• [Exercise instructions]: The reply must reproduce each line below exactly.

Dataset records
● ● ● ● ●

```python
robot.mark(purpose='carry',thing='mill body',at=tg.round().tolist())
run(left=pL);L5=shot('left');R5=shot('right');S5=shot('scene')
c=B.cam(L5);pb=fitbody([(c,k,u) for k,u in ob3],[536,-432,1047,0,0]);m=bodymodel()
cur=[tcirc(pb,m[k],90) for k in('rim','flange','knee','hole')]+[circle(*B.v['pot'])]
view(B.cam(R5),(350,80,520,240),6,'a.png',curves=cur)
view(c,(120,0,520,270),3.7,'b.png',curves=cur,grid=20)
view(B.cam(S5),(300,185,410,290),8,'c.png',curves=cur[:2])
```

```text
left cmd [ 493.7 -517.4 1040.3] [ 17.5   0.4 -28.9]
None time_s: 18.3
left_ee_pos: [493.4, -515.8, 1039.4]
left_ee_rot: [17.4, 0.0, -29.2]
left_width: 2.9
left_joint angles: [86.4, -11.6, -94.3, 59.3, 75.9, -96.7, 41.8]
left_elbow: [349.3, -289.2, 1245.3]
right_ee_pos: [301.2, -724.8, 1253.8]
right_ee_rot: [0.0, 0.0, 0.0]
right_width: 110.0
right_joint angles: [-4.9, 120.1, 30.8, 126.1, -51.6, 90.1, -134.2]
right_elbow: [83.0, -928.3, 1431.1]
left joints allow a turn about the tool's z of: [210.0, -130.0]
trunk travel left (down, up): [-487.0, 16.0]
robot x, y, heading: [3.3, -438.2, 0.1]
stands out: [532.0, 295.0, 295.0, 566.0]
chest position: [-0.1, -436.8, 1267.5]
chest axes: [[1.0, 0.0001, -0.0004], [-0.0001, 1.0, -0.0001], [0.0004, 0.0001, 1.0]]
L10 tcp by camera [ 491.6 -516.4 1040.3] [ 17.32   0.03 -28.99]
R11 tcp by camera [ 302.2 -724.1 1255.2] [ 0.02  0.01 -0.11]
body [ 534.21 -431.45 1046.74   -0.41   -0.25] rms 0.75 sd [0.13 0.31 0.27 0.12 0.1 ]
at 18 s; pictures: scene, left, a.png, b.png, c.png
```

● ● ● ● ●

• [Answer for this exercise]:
```python
robot.mark(purpose='carry',thing='mill body',at=tg.round().tolist())
run(left=pL);L5=shot('left');R5=shot('right');S5=shot('scene')
c=B.cam(L5);pb=fitbody([(c,k,u) for k,u in ob3],[536,-432,1047,0,0]);m=bodymodel()
cur=[tcirc(pb,m[k],90) for k in('rim','flange','knee','hole')]+[circle(*B.v['pot'])]
view(B.cam(R5),(350,80,520,240),6,'a.png',curves=cur)
view(c,(120,0,520,270),3.7,'b.png',curves=cur,grid=20)
view(B.cam(S5),(300,185,410,290),8,'c.png',curves=cur[:2])
```

```text
left cmd [ 493.7 -517.4 1040.3] [ 17.5   0.4 -28.9]
None time_s: 18.3
left_ee_pos: [493.4, -515.8, 1039.4]
left_ee_rot: [17.4, 0.0, -29.2]
left_width: 2.9
left_joint angles: [86.4, -11.6, -94.3, 59.3, 75.9, -96.7, 41.8]
left_elbow: [349.3, -289.2, 1245.3]
right_ee_pos: [301.2, -724.8, 1253.8]
right_ee_rot: [0.0, 0.0, 0.0]
right_width: 110.0
right_joint angles: [-4.9, 120.1, 30.8, 126.1, -51.6, 90.1, -134.2]
right_elbow: [83.0, -928.3, 1431.1]
left joints allow a turn about the tool's z of: [210.0, -130.0]
trunk travel left (down, up): [-487.0, 16.0]
robot x, y, heading: [3.3, -438.2, 0.1]
stands out: [532.0, 295.0, 295.0, 566.0]
chest position: [-0.1, -436.8, 1267.5]
chest axes: [[1.0, 0.0001, -0.0004], [-0.0001, 1.0, -0.0001], [0.0004, 0.0001, 1.0]]
L10 tcp by camera [ 491.6 -516.4 1040.3] [ 17.32   0.03 -28.99]
R11 tcp by camera [ 302.2 -724.1 1255.2] [ 0.02  0.01 -0.11]
body [ 534.21 -431.45 1046.74   -0.41   -0.25] rms 0.75 sd [0.13 0.31 0.27 0.12 0.1 ]
at 18 s; pictures: scene, left, a.png, b.png, c.png
```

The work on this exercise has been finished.